An iron-based organic framework-modified Cu–Co–Fe ternary layered double hydroxide enhanced adsorptive removal of antibiotics

Abstract

Adsorption has emerged as a green and promising solution for antibiotic removal in wastewater treatment systems, driving an urgent demand for designing high-performance and eco-friendly adsorbents that enable rapid and efficient elimination of antibiotic contaminants. Herein, a high-activity Fe-based metal–organic framework (Fe-MOF) was in situ integrated with a copper–cobalt–iron layered double hydroxide (CuCoFe-LDH) via a two-step hydrothermal synthesis process, successfully fabricating an engineered Fe-MOF@CuCoFe-LDH composite adsorbent that exhibits significantly enhanced adsorption capacity and broad applicability. The Fe-MOF nanospheres were uniformly hybridized into the two-dimensional nanocluster flakes of the ternary hydrotalcite CuCoFe-LDH, forming a hierarchical heterostructure. This synergistic configuration substantially boosted the density of active surface sites on the LDH-based adsorbent, resulting in significantly improved adsorption kinetics along with enhanced adsorbate-binding capacity. The removal efficiency of the tetracycline antibiotic (TC) by the as-prepared Fe-MOF@CuCoFe-LDH composite reaches 94.8%, even at a high initial TC concentration of 300 mg L⁻¹, which represents a 36.7% and 9.4% increase compared to that of pristine Fe-MOF and CuCoFe-LDH, respectively.
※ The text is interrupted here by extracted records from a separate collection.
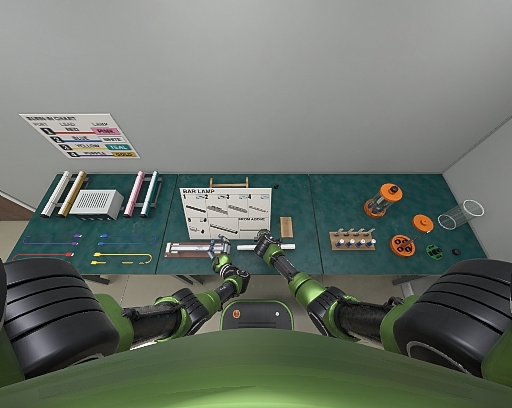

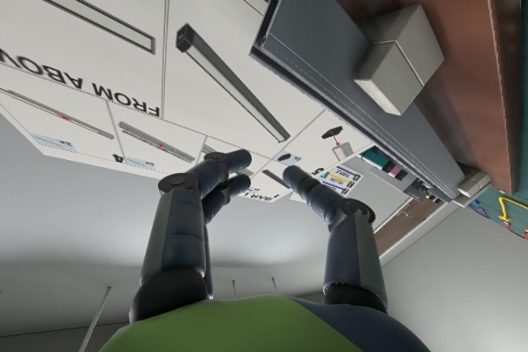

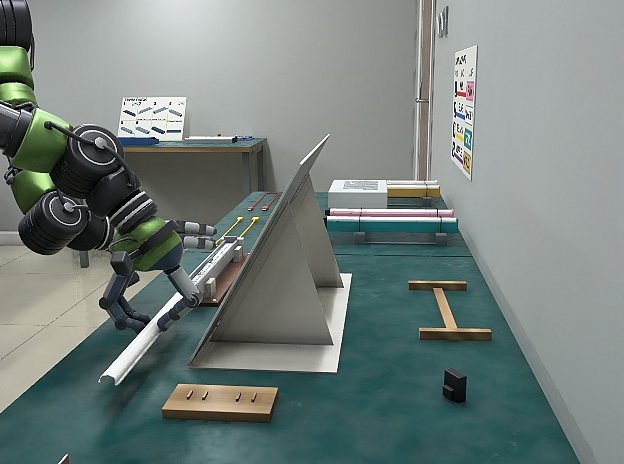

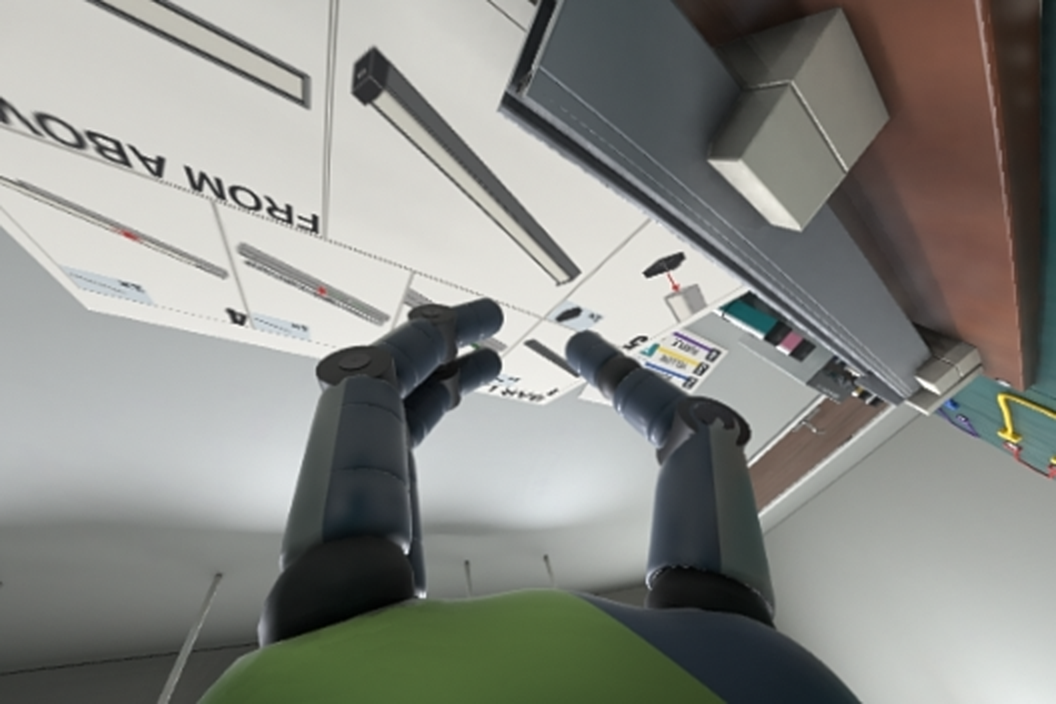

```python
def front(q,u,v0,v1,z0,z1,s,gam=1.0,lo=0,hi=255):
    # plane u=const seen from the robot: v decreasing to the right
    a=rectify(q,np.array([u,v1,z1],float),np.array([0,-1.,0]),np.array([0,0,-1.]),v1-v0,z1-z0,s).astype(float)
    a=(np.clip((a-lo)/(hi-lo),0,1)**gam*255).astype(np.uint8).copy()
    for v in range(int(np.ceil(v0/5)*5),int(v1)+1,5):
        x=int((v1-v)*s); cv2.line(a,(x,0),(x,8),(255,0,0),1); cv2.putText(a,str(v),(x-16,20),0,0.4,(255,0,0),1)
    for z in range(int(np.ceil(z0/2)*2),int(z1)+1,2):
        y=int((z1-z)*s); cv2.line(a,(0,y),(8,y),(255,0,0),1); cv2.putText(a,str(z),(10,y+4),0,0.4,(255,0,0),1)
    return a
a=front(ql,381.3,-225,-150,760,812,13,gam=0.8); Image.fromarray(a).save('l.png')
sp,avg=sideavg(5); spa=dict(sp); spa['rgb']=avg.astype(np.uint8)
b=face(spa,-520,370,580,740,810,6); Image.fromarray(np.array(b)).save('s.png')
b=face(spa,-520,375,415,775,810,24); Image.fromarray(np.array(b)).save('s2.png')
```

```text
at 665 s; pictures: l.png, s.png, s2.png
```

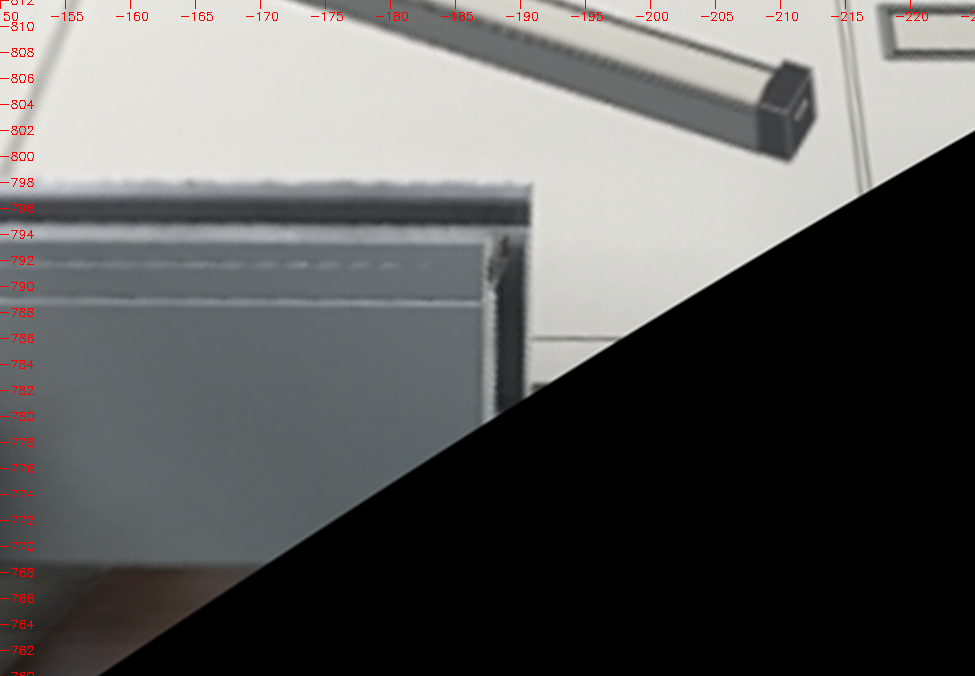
A high Langmuir maximum adsorption capacity of 2500 mg g⁻¹ was achieved. The adsorption mechanism was speculated to involve metal complexation, metal–π, H-bonding and electrostatic interactions as well as hydrophobic interactions. In addition, the Fe-MOF@CuCoFe-LDH composite demonstrated exceptional cycling stability, retaining 97.8% TC removal efficiency for five adsorption–desorption cycles, highlighting its outstanding adaptability and promising potential for practical wastewater remediation applications.